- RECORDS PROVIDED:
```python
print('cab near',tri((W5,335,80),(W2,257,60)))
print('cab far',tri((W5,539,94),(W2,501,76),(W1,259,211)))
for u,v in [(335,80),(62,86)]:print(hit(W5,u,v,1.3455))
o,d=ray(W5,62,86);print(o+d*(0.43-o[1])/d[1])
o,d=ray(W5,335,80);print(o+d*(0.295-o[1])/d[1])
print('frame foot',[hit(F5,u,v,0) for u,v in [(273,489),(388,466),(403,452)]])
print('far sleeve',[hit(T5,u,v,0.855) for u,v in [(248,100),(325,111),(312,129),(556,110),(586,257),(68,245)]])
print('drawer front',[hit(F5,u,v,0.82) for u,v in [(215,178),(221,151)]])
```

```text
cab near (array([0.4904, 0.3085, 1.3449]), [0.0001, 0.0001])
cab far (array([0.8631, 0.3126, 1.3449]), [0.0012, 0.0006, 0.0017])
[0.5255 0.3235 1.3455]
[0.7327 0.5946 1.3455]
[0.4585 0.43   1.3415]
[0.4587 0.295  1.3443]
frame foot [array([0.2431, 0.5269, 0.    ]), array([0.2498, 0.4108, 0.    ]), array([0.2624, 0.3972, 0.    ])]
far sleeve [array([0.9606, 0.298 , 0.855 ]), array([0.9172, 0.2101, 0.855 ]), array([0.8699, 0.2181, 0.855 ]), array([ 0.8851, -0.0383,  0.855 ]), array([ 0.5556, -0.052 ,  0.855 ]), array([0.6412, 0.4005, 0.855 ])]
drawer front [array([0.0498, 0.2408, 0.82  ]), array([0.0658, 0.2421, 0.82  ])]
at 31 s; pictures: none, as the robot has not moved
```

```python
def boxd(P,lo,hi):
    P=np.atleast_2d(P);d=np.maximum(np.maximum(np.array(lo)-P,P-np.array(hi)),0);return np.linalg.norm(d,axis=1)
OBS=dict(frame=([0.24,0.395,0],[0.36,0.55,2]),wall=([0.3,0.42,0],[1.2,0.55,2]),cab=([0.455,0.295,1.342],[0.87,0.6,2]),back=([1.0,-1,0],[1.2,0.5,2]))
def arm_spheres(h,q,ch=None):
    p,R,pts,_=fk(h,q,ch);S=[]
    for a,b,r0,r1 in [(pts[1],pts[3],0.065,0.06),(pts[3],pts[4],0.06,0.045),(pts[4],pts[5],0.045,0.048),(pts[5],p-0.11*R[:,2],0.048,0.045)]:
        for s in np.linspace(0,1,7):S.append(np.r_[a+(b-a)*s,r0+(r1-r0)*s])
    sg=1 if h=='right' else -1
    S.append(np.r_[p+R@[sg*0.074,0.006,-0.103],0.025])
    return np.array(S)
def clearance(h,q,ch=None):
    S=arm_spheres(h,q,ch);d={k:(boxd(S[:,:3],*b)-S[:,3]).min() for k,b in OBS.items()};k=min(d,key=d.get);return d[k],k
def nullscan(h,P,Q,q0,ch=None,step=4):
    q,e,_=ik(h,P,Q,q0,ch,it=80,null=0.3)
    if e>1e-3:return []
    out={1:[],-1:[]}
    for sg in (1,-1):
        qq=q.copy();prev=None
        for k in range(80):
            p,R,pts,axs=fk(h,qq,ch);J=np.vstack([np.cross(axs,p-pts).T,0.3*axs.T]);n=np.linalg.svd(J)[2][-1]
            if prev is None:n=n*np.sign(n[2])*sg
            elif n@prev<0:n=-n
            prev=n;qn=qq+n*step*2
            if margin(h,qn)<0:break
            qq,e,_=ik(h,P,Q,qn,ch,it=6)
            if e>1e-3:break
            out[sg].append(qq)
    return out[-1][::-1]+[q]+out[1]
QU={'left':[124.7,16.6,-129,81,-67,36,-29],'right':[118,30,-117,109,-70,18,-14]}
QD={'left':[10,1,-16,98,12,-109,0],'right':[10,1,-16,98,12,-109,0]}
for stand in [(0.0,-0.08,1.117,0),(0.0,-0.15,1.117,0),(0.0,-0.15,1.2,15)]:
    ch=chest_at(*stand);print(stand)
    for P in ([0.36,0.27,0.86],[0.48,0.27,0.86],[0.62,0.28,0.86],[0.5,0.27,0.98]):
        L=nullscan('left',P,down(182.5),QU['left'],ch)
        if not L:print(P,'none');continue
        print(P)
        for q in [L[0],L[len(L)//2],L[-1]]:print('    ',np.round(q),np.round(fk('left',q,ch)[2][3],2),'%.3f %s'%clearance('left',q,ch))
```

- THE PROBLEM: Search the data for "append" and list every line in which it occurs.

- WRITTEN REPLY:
        for s in np.linspace(0,1,7):S.append(np.r_[a+(b-a)*s,r0+(r1-r0)*s])
    S.append(np.r_[p+R@[sg*0.074,0.006,-0.103],0.025])
            out[sg].append(qq)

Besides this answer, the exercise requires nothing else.